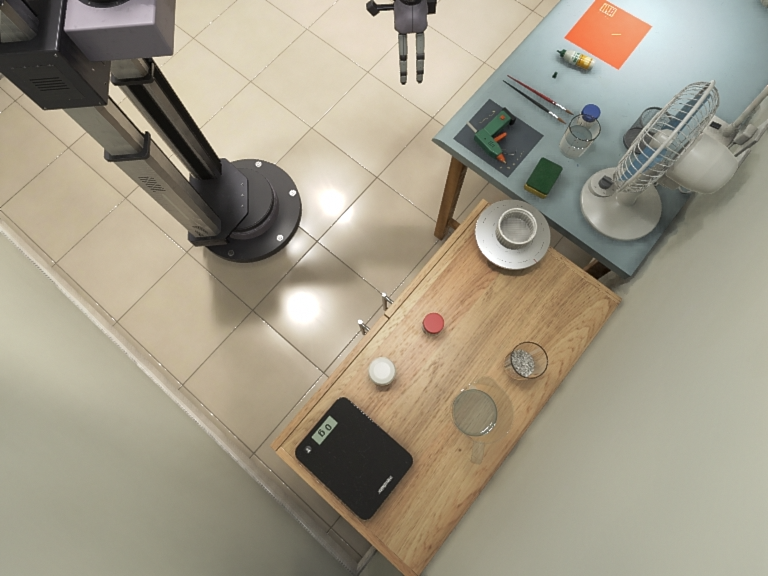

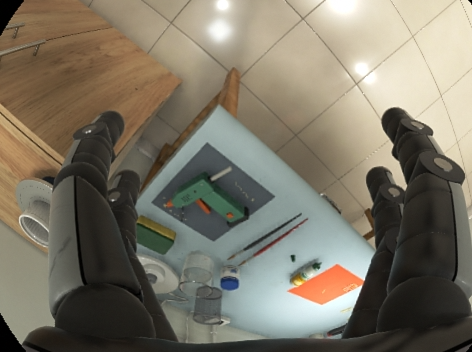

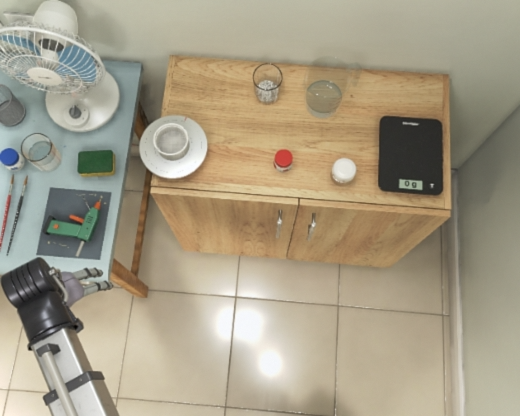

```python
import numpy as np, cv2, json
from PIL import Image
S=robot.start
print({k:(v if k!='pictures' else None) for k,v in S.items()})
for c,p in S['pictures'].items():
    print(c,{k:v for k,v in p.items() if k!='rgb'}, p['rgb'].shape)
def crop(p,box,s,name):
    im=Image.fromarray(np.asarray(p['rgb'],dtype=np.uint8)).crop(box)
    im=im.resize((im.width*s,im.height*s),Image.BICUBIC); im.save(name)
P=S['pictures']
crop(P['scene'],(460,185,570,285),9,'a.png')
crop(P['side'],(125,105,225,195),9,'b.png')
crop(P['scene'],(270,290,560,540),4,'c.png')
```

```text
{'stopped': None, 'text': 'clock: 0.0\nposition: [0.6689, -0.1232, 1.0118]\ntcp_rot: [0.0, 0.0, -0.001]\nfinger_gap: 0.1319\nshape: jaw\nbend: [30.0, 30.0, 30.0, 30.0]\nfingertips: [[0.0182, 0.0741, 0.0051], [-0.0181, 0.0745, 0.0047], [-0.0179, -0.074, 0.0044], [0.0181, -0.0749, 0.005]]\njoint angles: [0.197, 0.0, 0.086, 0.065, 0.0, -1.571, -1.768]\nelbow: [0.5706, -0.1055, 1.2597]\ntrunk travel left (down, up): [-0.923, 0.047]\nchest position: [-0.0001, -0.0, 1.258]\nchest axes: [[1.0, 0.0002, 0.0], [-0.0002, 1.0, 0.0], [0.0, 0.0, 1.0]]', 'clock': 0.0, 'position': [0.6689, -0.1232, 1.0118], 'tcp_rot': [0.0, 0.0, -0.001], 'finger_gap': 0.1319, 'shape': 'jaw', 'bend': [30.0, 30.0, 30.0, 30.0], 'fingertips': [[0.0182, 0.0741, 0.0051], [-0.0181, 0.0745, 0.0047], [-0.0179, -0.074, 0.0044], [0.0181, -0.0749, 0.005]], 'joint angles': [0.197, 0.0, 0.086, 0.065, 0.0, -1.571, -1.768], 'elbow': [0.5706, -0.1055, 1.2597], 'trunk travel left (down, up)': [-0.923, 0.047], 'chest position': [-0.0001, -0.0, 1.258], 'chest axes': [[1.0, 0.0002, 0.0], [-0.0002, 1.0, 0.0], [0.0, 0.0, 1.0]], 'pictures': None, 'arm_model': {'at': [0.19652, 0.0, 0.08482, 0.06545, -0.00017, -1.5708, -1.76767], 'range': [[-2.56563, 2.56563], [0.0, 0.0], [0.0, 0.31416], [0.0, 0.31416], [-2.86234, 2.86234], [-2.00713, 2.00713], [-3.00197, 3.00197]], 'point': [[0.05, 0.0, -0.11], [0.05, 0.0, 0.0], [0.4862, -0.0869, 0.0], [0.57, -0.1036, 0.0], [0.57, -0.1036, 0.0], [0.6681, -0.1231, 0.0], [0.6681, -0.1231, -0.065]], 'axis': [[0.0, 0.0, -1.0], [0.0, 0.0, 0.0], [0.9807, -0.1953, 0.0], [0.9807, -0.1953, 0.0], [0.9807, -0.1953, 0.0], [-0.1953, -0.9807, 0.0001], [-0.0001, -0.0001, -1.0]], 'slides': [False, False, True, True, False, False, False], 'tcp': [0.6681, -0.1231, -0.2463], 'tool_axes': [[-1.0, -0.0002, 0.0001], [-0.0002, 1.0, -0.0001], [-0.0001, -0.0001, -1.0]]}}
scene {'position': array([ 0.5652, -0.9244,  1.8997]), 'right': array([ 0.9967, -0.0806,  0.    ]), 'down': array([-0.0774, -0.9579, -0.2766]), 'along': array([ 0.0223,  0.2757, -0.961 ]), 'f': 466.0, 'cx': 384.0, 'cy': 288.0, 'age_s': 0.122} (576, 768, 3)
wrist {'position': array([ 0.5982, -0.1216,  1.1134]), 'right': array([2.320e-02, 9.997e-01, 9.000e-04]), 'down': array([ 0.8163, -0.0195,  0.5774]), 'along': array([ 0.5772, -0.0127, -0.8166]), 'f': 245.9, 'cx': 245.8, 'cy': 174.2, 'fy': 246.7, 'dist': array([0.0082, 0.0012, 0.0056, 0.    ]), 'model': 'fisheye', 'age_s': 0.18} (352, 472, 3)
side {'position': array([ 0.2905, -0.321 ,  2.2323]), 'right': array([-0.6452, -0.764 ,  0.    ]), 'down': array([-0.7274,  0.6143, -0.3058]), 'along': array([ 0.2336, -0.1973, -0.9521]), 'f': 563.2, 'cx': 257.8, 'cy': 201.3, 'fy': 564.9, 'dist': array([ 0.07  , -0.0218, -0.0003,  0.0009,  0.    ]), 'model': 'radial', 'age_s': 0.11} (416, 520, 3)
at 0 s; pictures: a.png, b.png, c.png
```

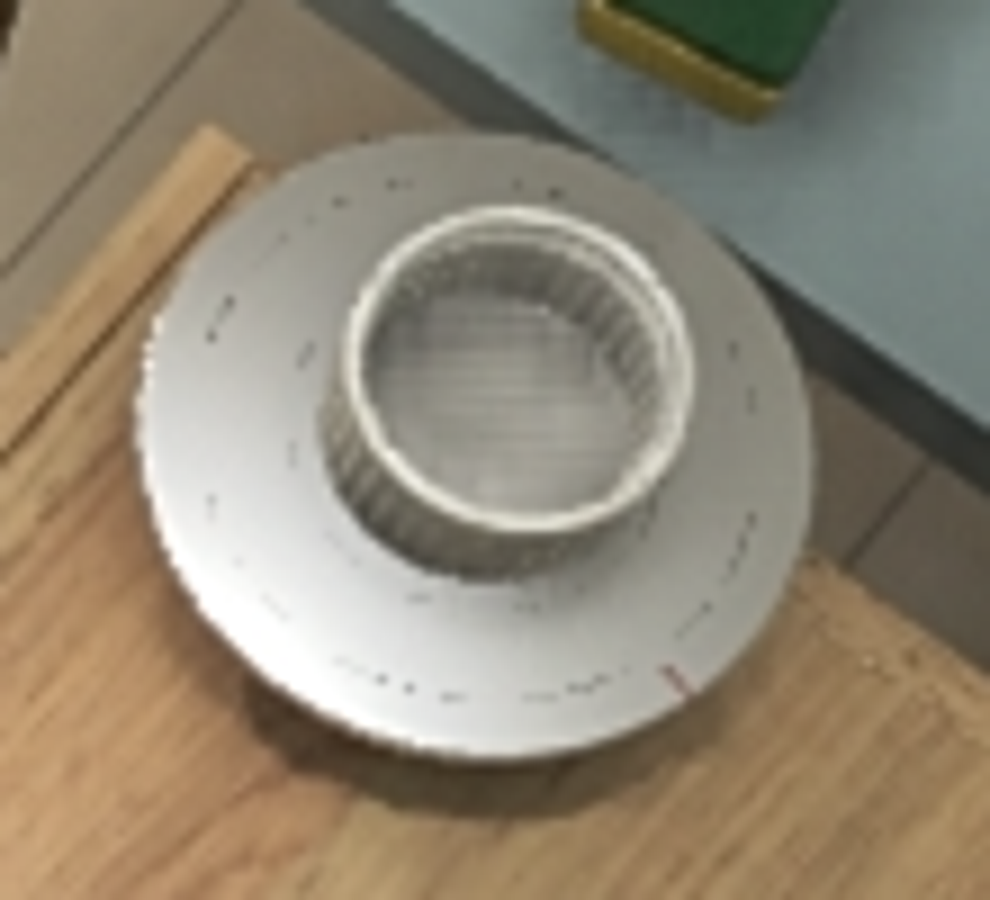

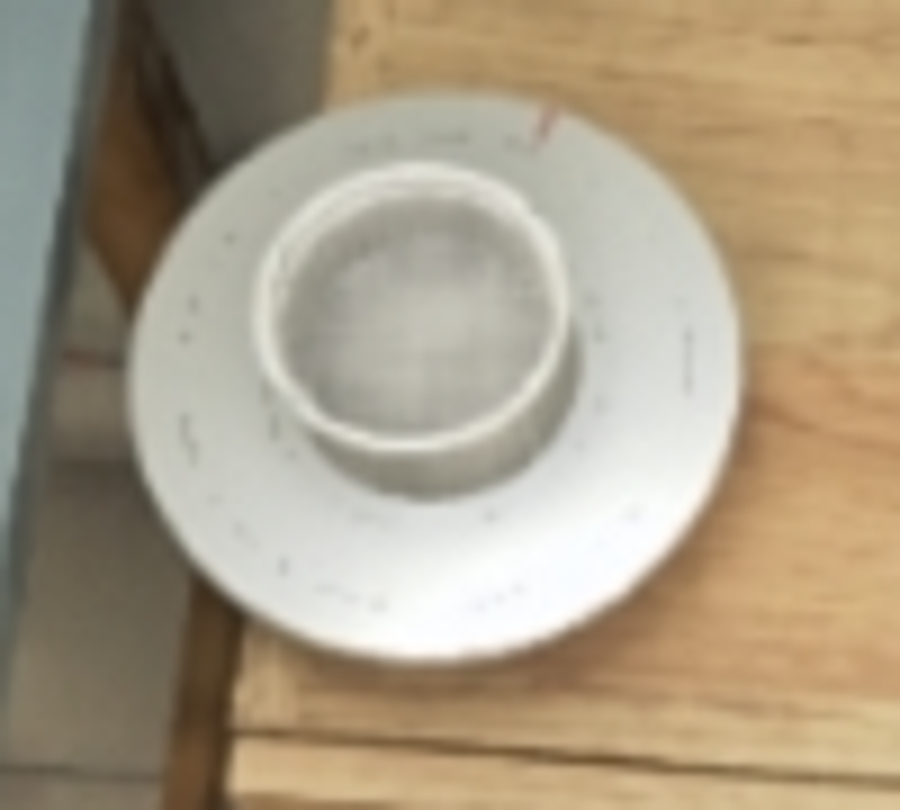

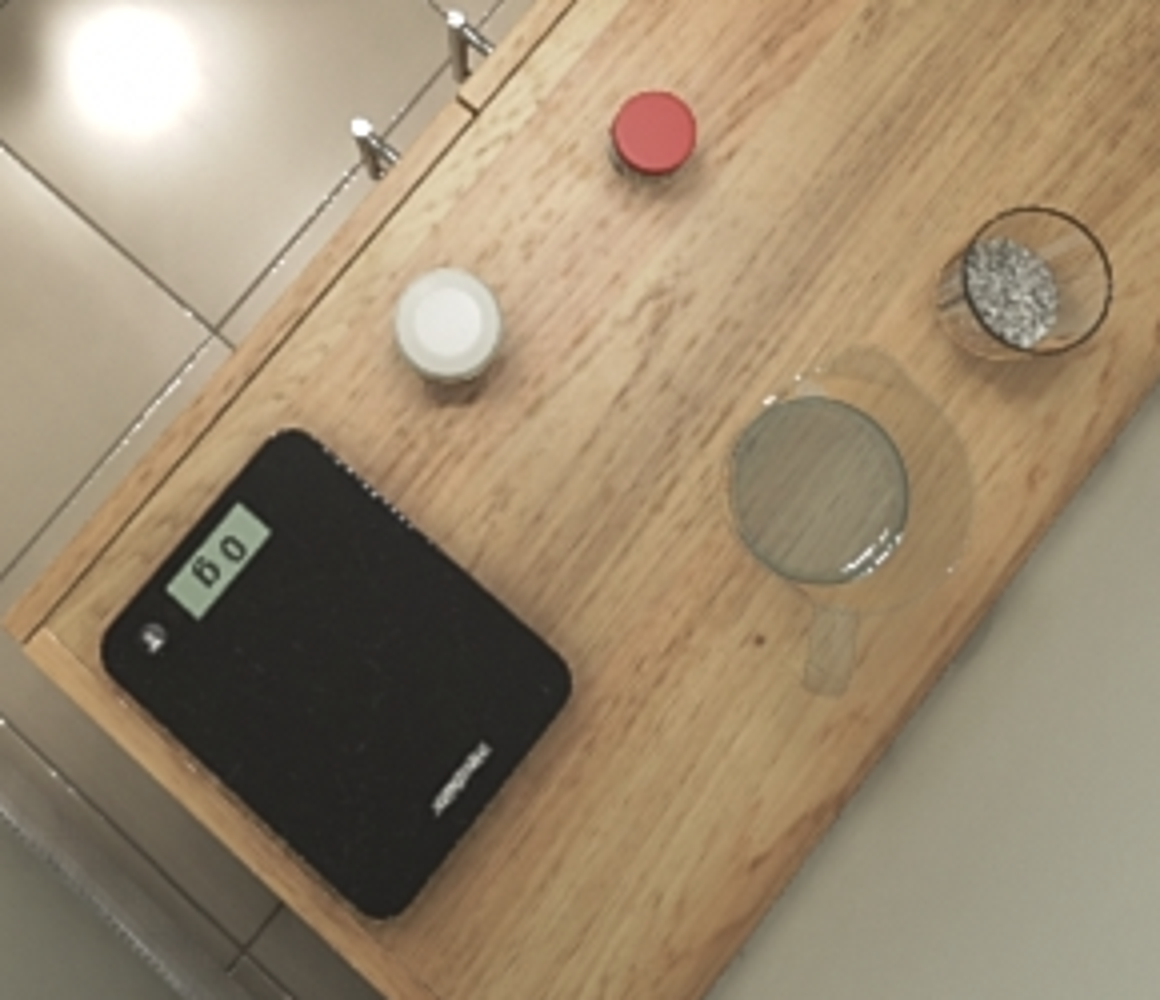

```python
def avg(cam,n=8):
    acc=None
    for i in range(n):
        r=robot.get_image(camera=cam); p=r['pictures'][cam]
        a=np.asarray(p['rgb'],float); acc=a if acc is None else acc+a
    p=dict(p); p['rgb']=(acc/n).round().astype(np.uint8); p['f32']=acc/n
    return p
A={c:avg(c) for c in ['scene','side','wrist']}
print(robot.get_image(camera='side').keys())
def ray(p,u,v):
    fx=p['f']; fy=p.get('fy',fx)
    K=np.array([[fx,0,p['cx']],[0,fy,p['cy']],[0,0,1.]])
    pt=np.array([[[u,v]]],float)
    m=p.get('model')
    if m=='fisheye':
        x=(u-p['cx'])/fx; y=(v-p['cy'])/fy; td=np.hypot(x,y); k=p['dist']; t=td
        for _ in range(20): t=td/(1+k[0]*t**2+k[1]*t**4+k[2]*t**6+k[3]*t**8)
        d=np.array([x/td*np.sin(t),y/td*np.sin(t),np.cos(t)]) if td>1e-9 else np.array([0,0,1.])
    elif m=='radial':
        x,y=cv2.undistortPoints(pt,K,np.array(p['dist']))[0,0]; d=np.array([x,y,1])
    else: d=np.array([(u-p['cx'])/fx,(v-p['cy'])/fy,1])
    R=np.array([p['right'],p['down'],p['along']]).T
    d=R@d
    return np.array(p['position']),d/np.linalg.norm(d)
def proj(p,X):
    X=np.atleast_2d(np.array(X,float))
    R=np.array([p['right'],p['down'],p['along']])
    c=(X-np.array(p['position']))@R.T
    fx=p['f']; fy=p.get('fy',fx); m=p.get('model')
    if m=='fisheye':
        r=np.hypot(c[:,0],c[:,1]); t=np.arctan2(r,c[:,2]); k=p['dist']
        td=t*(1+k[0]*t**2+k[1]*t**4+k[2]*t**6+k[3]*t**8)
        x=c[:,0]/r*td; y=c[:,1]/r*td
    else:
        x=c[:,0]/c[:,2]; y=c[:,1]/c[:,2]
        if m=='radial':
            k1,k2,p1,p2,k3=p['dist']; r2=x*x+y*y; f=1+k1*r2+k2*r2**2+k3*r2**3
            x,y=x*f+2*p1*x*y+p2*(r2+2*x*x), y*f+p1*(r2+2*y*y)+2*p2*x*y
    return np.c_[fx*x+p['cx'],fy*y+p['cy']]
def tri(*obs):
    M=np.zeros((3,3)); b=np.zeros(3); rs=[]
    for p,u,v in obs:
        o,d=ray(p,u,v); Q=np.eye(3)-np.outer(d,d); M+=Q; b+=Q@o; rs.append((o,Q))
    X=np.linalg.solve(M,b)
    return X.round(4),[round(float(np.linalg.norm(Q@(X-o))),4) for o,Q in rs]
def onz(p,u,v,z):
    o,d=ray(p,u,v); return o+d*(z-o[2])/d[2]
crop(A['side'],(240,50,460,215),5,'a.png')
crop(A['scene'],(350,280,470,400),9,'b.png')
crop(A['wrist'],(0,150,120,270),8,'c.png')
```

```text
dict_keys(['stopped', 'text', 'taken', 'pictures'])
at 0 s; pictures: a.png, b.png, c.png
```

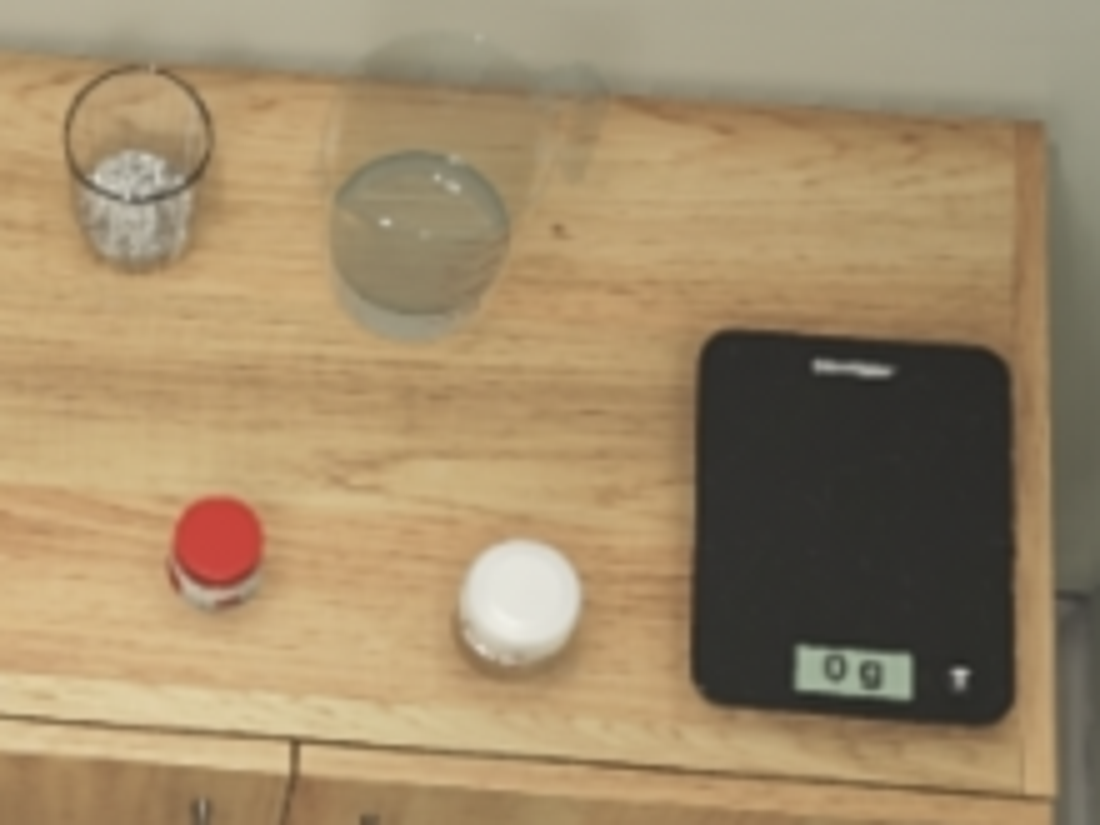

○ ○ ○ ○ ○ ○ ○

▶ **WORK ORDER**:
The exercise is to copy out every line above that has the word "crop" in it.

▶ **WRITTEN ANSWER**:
def crop(p,box,s,name):
    im=Image.fromarray(np.asarray(p['rgb'],dtype=np.uint8)).crop(box)
crop(P['scene'],(460,185,570,285),9,'a.png')
crop(P['side'],(125,105,225,195),9,'b.png')
crop(P['scene'],(270,290,560,540),4,'c.png')
crop(A['side'],(240,50,460,215),5,'a.png')
crop(A['scene'],(350,280,470,400),9,'b.png')
crop(A['wrist'],(0,150,120,270),8,'c.png')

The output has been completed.